Шаховский, видимо, удивился, что мы, как дети, взялись за руки, но в дивизионе знали: заместитель командира с аристократической деликатностью уклоняется от обсуждения, а тем более осуждения любых отношений между мужчинами и женщинами — в наших условиях.

«Потому что у самого рыло в пуху», — иронически заметил как-то Тужников.

Женя ответила не сразу, у нее перехватило дыхание, что меня тоже испугало: скажет Шаховский Пахрициной — и спишут девушку.

— Я волнуюсь, товарищ капитан. Поезд из Ленинграда!

Тогда капитан встал рядом и взял Женю за локоть. Она, сконфуженная, отпустила мою руку.

— Вы долго жили в Ленинграде?

— Два года!

— О! В городе, тогда называвшемся Петербургом, родился мой прадед, дед, мой отец, мать, братья, сестры и я, грешный, ваш покорный слуга. Вырос, учился, работал…

— И вас не волнует?

— Что? Поезд? Видимо, у нас, мужчин, эмоции выявляются иначе. Меня, признаться, больше тронуло ваше волнение. Спасибо вам, что вы так любите его, наш город, несмотря на все там пережитое.

— Потому и люблю. Мы голодали, мерзли, готовились завтра умереть… а город любили все сильнее. Меня вывозили по ледовой Дороге жизни, а я плакала. Поверьте, не от радости спасения. От мысли, что, может быть, никогда больше не увижу Ленинграда.

— Теперь увидишь, — сказал Колбенко.

— Теперь увижу! — И щеки девушки начали оживать, зарозовели.

— При первой же командировке… думаю, нас переведут в Ленинградскую зону ПВО… я возьму вас с собой. Это будет моей наградой вам…

— Спасибо, товарищ капитан. Я постараюсь заслужить ее.

— Вы уже заслужили. Своей любовью к моему городу.

— А ты, капитан, собственник — целый город присвоил, — пошутил Колбенко.

— Вы, Константин Афанасьевич, целую страну присвоили Сколько раз я слышал от вас: «Моя Украина…»

Я засмеялся.
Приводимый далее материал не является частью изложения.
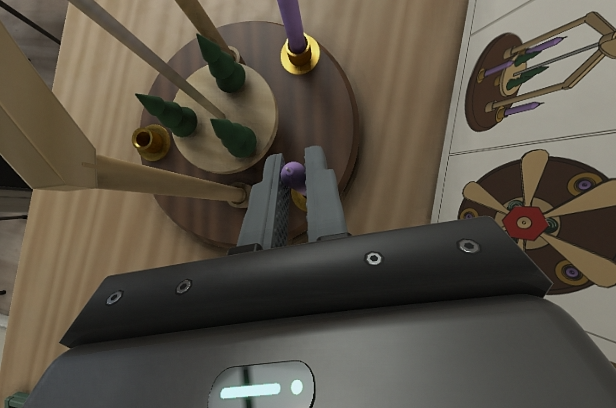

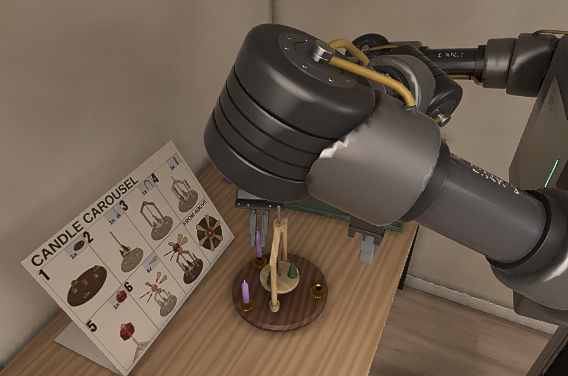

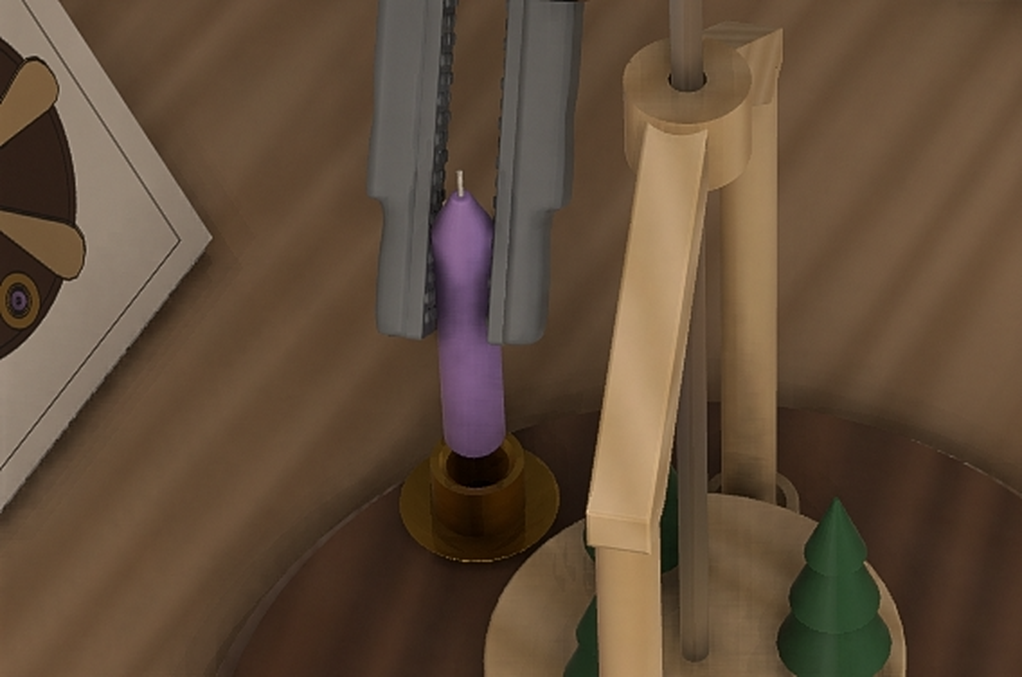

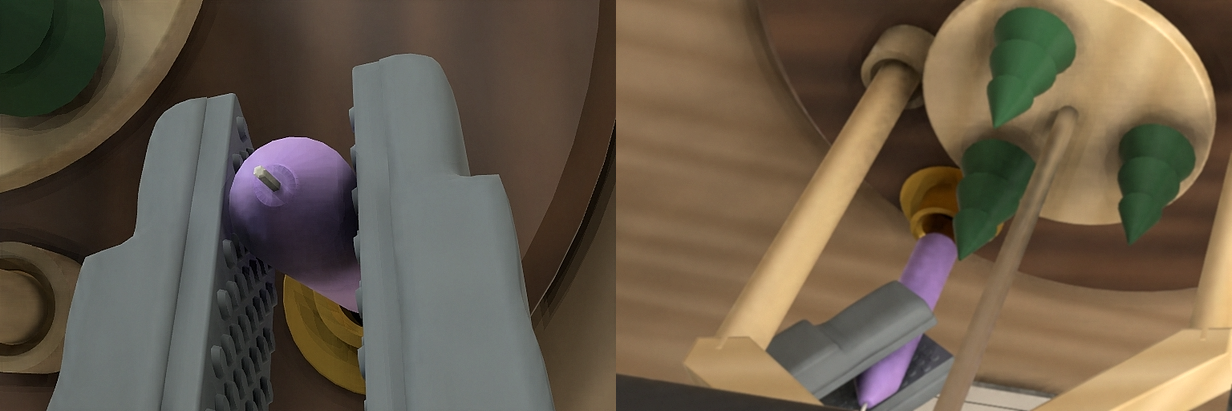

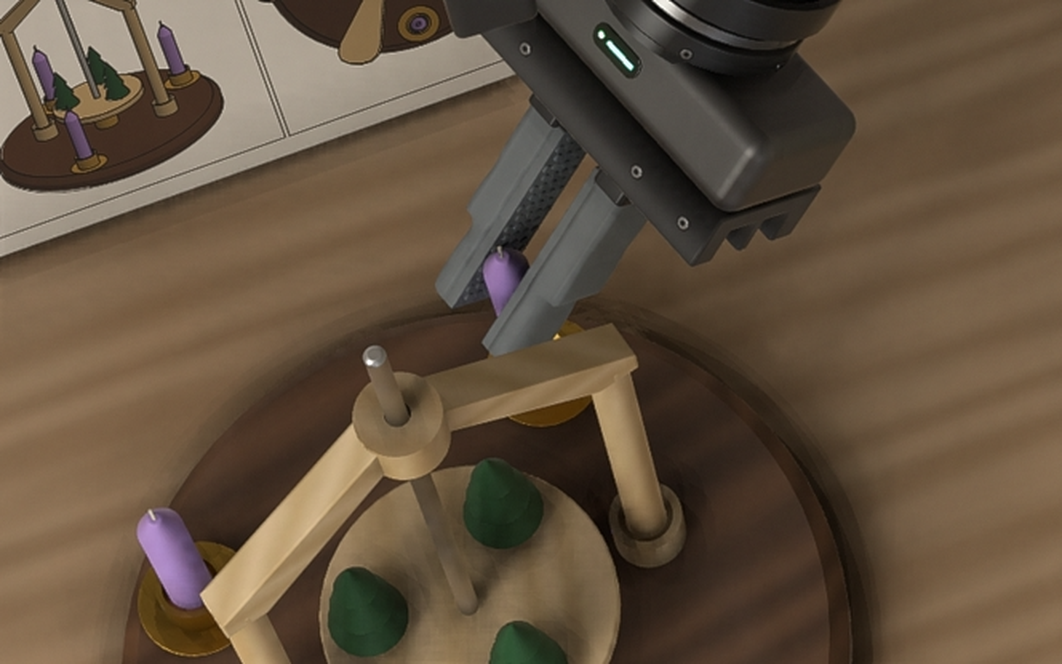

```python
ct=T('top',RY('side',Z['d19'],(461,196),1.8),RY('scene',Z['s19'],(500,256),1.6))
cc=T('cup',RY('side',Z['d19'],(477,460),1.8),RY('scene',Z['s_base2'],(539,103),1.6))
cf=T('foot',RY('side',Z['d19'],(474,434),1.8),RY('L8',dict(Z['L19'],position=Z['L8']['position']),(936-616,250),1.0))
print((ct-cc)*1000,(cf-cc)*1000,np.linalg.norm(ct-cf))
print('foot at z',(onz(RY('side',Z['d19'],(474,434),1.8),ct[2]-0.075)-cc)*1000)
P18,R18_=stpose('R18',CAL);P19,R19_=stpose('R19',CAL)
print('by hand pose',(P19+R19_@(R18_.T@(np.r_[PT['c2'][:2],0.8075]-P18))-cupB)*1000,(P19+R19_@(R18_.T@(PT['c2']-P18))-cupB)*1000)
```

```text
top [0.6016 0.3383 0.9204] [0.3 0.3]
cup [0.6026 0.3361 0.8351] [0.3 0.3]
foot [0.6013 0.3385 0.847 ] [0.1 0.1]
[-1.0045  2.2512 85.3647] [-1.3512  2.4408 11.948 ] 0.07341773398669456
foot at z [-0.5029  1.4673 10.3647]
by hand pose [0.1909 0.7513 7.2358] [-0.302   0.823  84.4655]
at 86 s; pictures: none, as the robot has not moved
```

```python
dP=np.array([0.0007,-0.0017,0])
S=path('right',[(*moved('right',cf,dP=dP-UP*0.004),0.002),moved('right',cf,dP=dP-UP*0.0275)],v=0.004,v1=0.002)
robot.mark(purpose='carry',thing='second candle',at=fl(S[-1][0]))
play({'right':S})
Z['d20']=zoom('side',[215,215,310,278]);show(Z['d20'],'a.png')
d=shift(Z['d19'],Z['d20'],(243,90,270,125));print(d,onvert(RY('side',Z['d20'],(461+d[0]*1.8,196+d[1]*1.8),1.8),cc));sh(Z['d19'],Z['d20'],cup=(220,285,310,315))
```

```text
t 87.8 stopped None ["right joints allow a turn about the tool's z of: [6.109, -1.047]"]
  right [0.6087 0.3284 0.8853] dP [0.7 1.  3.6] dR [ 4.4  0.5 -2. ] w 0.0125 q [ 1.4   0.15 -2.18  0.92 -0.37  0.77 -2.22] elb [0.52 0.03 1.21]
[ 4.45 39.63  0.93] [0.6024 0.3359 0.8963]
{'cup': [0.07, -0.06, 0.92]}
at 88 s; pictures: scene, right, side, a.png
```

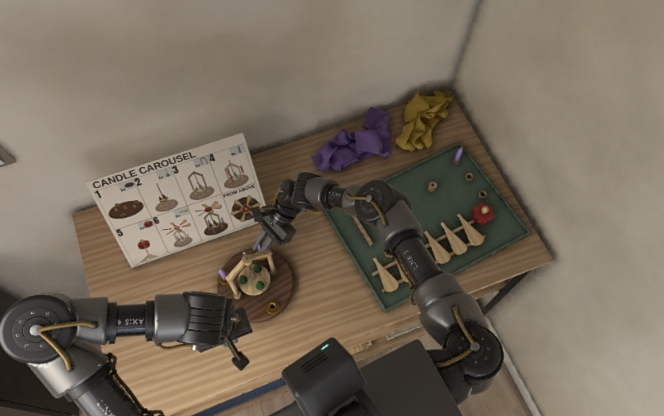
А парторг серьезно и задумчиво сказал: — Моя ненько Украина! — И Жене: — Ты только кушай больше. А то, говорят, не съедаешь солдатской порции. Мало наголодалась? Капитан возьмет тебя ординарцем. Будешь носить ему чемодан.

— Ну, это я не позволю себе, — сказал Шаховский. А Женя снова нашла мою руку, как бы ища спасения или, может, желая предупредить: мне она как-то призналась, что после еды у нее болит живот.

— Недалеко от нас есть усадьба, у хозяина — коровы… Я договорился покупать молоко. Вам… больным…

— Мне?! — смутилась и испугалась Женя. — Зачем, товарищ капитан? Не нужно, прошу вас.

Мне тоже не понравилась такая необычная его забота. Небывалая роскошь — молоко! Не удивителен Женин испуг. Видимо, от доктора Шаховский узнал о ее здоровье больше, чем знает она сама. Или хочет помочь Пахрициной вылечить таких больных?

Я поспешил перевести разговор на другую тему:

— Товарищ капитан, вы привели пополнение? Образованные девушки?

— Игнатьева оформляла их. Образованные?

— Две учились в Хельсинки в педагогическом колледже.

После разговора с Колбенко я был настроен против той, что попала на батарею Данилова, хотя и не видел ее еще. Потому не удержался:

— Не видно, что голодали там?

— О нет, не голодали, — с тайной неприязнью ответила Женя, это еще больше сблизило нас.

Но обернулся Колбенко и погрозил мне пальцем:

— Павел! Не заводись! И комсорга своего не настраивай. Голодали не голодали… Думаю, в молоке не купались.

— Вы против призыва этих девушек? — искренне удивился Шаховский.